Um mercado de trabalho tecnologicamente orientado para o futuro reforçará a competitividade global da Alemanha e torná-la-á um destino ainda mais atrativo para os profissionais qualificados de todo o mundo.
Outro passo importante é reduzir os obstáculos burocráticos. A morosidade e a complexidade dos processos de obtenção de autorizações de trabalho dissuadem muitas pessoas altamente qualificadas que preferem trabalhar noutros países.
A racionalização destes procedimentos melhorará a posição da Alemanha no mercado de trabalho mundial e torná-la-á mais competitiva.
Repensar as dependências comerciais
Nos últimos anos, a China adoptou medidas notáveis para reforçar a sua economia contra os choques externos. Em 2000, cerca de 48% do comércio da China era efectuado com os países do G7; em 2024, este valor tinha diminuído para 30%. Do mesmo modo, o comércio com os Estados Unidos de América também registou um declínio significativo. Enquanto a China exportou 536 mil milhões de dólares em bens para os Estados Unidos de América em 2022, este valor caiu 20% em 2023.

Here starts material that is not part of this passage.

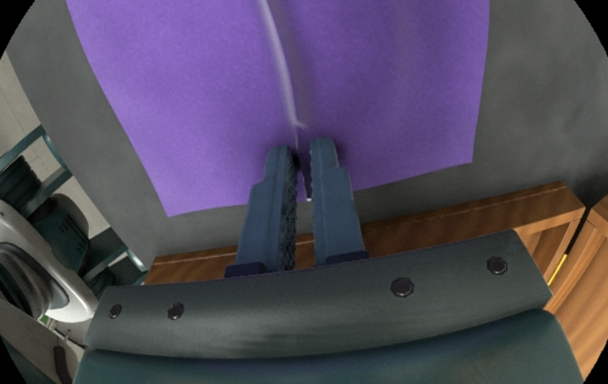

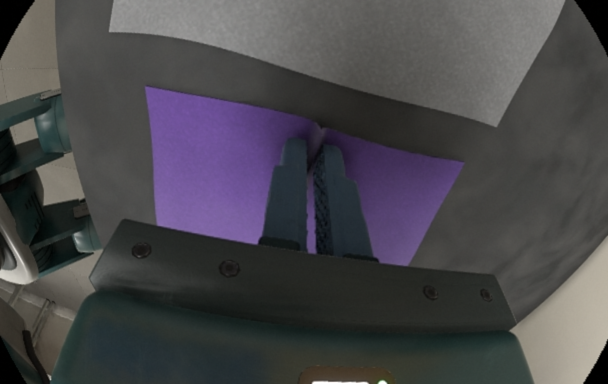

Para compensar estas perdas, a China concentrou-se na celebração de acordos comerciais em mercados emergentes e no investimento em infra-estruturas. Esta diversificação estratégica oferece uma lição valiosa para a Alemanha.

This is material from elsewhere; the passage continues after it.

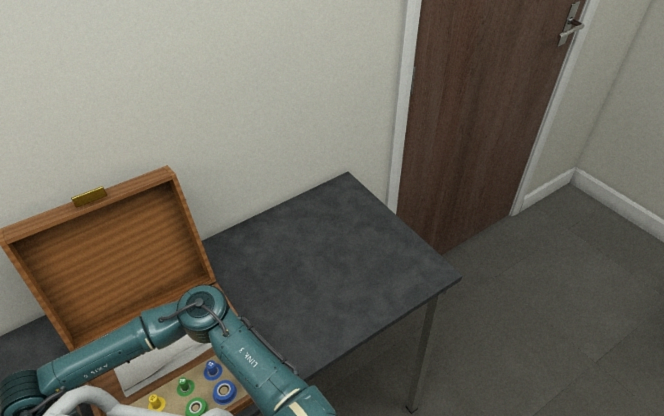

A forte dependência do país do comércio com os EUA e a China expõe-no a riscos económicos significativos. Ao estabelecer laços mais fortes com os mercados emergentes de África, do Sudeste Asiático e da América do Sul, a Alemanha pode reduzir as suas vulnerabilidades económicas.
Mas esta mudança deve ser apoiada por investimentos sólidos na digitalização e na energia sustentável para garantir um quadro económico moderno e resistente. Inspirando-se na abordagem da China, a Alemanha pode reforçar a sua própria posição na arena do comércio mundial e garantir melhor o seu futuro económico.
O potencial da cooperação germano-turca
A procura de diversificação económica por parte da Alemanha poderá beneficiar muito com o reforço dos laços com a Türkiye.
Com a sua localização geográfica estratégica, mão-de-obra dinâmica e infra-estruturas industriais em rápido desenvolvimento, a Türkiye é um parceiro promissor para as ambições económicas da Alemanha.
As indústrias turcas, nomeadamente nos sectores automóvel, tecnológico e energético, estão bem alinhadas com as necessidades da Alemanha e podem complementar eficazmente as cadeias de abastecimento.
Além disso, a união aduaneira entre a Türkiye e a União Europeia proporciona à Alemanha reduções de custos significativas e eficiências logísticas, aumentando ainda mais o potencial de cooperação.
A forte trajetória de crescimento económico da Türkiye oferece oportunidades significativas para contribuir para a rede comercial da Alemanha. O reforço da cooperação germano-turca não só aumentará a competitividade da Alemanha nos mercados globais, como também proporcionará uma diversificação fundamental para reduzir os riscos económicos.
Para além da esfera económica, esta parceria tem o potencial de estreitar os laços políticos, abrindo caminho para uma relação bilateral mais sólida e estratégica.
A Alemanha encontra-se numa encruzilhada crítica e necessita de uma transformação estratégica urgente para enfrentar os seus desafios económicos e adaptar-se à dinâmica em mutação do comércio mundial. Para garantir a sua posição no comércio mundial e resolver os problemas económicos internos, são necessárias medidas a longo prazo e orientadas para o futuro.